What new Covid-19 variants mean for our fight with the virus – BBC News

The researchers behind the study say 20C-US has been spreading rapidly through the US since June, and predict it could soon become the dominant variant of Covid-19 in the US.

Recently, scientists at the University of Manitoba, in Winnipeg, Canada, also identified two emerging variants that have been spreading around the world and are associated with "high fatality rates" compared to the earlier virus. One features a mutation called V1176F in the spike protein, which occurs alongside another mutation called D614G.

The first letter in these mutation names indicates the amino acid that has been replaced, the number is its location on the protein, and the final letter is the new amino acid that has appeared at that site. The D614G mutation alone appeared relatively early on in the pandemic in Europe and caused a dramatic increase in how much virus was shed by patients it infected, helping it to spread more quickly. The addition of the V1176F mutation may alter this behaviour further, the Canadian researchers say, and it has appeared in several countries independently, suggesting it gives the virus an advantage.

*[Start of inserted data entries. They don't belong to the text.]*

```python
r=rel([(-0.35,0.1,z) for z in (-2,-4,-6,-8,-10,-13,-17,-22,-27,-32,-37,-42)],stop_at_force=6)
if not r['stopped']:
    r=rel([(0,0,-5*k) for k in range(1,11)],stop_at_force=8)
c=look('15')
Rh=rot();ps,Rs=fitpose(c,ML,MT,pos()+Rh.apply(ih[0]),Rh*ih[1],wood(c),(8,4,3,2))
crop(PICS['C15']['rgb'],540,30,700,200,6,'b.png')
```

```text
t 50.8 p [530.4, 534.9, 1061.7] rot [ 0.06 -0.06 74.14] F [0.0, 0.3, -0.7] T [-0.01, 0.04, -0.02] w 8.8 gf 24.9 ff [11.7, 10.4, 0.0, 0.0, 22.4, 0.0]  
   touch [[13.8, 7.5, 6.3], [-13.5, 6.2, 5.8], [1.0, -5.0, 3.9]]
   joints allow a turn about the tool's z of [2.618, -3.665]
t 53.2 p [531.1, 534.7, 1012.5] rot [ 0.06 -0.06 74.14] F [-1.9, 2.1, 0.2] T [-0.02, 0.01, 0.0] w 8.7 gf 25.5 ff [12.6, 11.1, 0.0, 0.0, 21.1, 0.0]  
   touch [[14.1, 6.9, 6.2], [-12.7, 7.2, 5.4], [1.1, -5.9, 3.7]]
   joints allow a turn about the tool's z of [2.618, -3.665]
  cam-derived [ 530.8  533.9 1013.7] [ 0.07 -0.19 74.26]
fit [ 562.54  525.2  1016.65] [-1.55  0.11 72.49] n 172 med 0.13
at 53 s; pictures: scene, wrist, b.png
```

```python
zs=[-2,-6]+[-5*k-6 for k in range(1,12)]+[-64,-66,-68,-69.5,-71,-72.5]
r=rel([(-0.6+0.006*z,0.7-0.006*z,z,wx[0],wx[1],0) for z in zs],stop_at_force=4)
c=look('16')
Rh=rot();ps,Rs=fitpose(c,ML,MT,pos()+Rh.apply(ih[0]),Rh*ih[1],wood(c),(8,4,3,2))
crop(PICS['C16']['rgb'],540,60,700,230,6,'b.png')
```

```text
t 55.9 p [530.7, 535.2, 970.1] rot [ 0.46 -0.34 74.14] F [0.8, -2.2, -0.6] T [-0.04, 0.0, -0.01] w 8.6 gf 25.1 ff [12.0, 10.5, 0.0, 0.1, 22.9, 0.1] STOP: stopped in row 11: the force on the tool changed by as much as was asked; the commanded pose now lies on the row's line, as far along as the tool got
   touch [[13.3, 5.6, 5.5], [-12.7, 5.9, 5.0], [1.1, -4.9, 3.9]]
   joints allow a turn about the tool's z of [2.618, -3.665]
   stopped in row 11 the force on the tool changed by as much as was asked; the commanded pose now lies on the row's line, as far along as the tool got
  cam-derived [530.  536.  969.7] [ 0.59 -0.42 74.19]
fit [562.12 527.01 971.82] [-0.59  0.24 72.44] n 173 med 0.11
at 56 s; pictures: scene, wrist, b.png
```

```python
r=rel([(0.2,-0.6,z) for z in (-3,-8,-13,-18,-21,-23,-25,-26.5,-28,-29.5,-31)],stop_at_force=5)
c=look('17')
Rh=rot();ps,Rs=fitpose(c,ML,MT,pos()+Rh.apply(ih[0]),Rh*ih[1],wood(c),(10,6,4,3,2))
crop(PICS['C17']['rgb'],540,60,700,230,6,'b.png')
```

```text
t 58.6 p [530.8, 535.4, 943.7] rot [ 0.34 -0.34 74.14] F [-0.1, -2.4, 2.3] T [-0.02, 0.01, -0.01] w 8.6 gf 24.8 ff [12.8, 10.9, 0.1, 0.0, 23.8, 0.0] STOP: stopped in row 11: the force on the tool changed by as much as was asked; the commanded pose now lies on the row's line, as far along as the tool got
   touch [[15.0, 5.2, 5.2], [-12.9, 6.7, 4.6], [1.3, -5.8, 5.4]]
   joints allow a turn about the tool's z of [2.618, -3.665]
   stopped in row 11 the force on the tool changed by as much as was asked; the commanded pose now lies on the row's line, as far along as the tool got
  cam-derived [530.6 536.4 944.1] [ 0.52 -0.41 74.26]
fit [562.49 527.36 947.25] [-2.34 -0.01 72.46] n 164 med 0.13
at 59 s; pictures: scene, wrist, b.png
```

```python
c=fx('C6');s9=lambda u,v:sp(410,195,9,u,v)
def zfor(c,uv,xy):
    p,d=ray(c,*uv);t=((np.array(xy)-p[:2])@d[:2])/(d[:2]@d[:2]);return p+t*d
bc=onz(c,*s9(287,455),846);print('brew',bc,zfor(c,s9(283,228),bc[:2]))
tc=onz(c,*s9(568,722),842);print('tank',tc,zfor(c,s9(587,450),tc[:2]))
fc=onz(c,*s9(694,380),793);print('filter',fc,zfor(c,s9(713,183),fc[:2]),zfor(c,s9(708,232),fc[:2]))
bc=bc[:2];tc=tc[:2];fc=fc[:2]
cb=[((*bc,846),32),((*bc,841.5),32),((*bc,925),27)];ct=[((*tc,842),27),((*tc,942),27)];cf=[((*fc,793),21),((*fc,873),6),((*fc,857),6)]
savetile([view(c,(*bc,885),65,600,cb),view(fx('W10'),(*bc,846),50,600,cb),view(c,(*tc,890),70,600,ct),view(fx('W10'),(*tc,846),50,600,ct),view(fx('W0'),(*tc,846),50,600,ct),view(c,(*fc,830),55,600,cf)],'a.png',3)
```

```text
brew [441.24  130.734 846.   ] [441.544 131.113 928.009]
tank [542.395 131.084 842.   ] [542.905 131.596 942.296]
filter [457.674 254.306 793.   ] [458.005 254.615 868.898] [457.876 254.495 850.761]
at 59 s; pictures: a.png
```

The other variant they identified appeared rapidly in Australia and carries a S477N mutation, which seems to have increased the virus's ability to bind to human cells.

The researchers warn that these two new mutations "may pose significant public health concerns in the future" if they continue to spread and provide the virus with an advantage. They add that Covid-19 appears to be "evolving non-randomly and human hosts shape emergent variants with positive fitness that can easily spread into the population".

These signs of adaptation by the virus are not entirely surprising to scientists. In most viruses and disease-causing bacteria, the use of treatments and vaccines causes them to evolve ways of escaping them so they can continue to spread. Those that develop resistance to a treatment or can hide from the immune system will survive for longer to replicate and so spread their genetic material.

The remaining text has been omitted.